En l’espèce, le motif avancé par l’Etat belge est que le licenciement est consécutif aux restrictions budgétaires du musée. La cour relève que cet élément est insuffisant pour constituer un motif de licenciement, étant que, en présence de telles restrictions, il fallait licencier l’intéressé. Pour la cour, à supposer même qu’il y ait une diminution du budget, il faut relever que celle-ci a été portée à la connaissance du musée le 16 février et que l’intéressé a été licencié le lendemain. Cette précipitation est suspecte et la cour relève également que l’employeur n’établit pas que le poste de l’intéressé était superflu. La fonction exercée étant une fonction technique d’huissier , elle souligne que l’Etat reste en défaut de prouver les affirmations qu’il allègue, à savoir que (i) il était fait recours aux services Bpost, (ii) le poste devait être centralisé à l’accueil de chaque bâtiment, (iii) un seul service par jour était organisé, (iv) le service technique en avait repris une grande partie des tâches, (v) le tri du courrier était effectué par le personnel de l’accueil et (vi) les services partageraient les tâches.

Aucun de ces éléments n’étant établi – alors qu’il s’agissait des points avancés comme étant à la base de la décision de licencier –, la cour rejette l’appel, confirmant que la preuve n’est pas apportée de l’existence d’un motif étranger à la cause de la protection.

Enfin, en ce qui concerne la prise en compte des montants déjà versés au titre d’indemnité compensatoire de préavis, la cour rappelle qu’en vertu de l’article 20, § 4, de la C.C.T., l’indemnité est forfaitaire. Il n’y a dès lors pas lieu de faire venir en déduction les montants déjà versés à un autre titre.

Intérêt de la décision

Cet arrêt de la Cour du travail de Bruxelles rappelle que le motif allégué doit être prouvé à suffisance de droit et que de simples explications rendant une situation plausible mais non avérée ne suffisent pas.
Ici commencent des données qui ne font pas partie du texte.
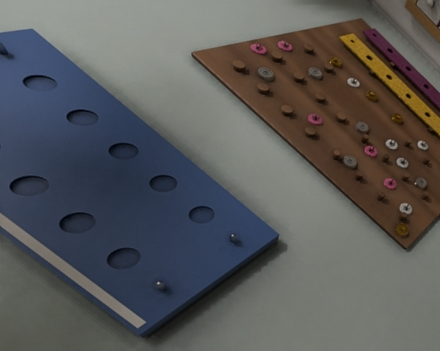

La preuve précise et circonstanciée des motifs allégués est exigée. En l’espèce, s’agissant d’éléments d’ordre financier, étant une réduction du volume du subventionnement accordé, la cour exige, à supposer cet élément établi (encore qu’elle souligne qu’il est simplement mentionné dans des documents), que la preuve du lien de causalité directe avec le licenciement soit apportée.

Par ailleurs, pour constituer un motif étranger, celui-ci doit être établi dans toutes ses composantes et la cour pousse le contrôle judiciaire jusqu’à vérifier l’organisation concrète du travail, la répartition des tâches et une éventuelle nouvelle organisation des services.

Le contrôle judiciaire porte donc à la fois sur l’existence du motif lui-même et sur le lien de causalité.

L’on rappellera encore que, dans son arrêt du 14 janvier 2008 cité, la Cour de cassation a mis fin à une controverse en matière de preuve. Le pourvoi soutenait que la cour du travail avait violé les articles 1315 du Code civil et 870 du Code judiciaire en décidant que la charge de l’allégation, ainsi que la charge de la preuve, incombaient à l’employeur. Selon le pourvoi, il appartenait au travailleur d’établir qu’il avait été licencié pour un motif dont la nature et l’origine n’étaient pas étrangères à la suspension. La Cour de cassation a rejeté le pourvoi, rappelant qu’en vertu de l’article 20 (§§ 2, 3 et 4) de la C.C.T., c’est à l’employeur qu’il appartient, lorsqu’il a mis fin unilatéralement à l’occupation d’un travailleur ayant exercé son droit au crédit-temps au cours de la période d’interdiction de licencier prévue à l’article 20, § 2, de prouver, lorsque l’indemnité forfaitaire est réclamée, qu’il a résilié le contrat de travail pour un motif grave ou pour un motif dont la nature et l’origine sont étrangères à la cause de la protection. Cet arrêt a mis fin à la discussion sur cette question.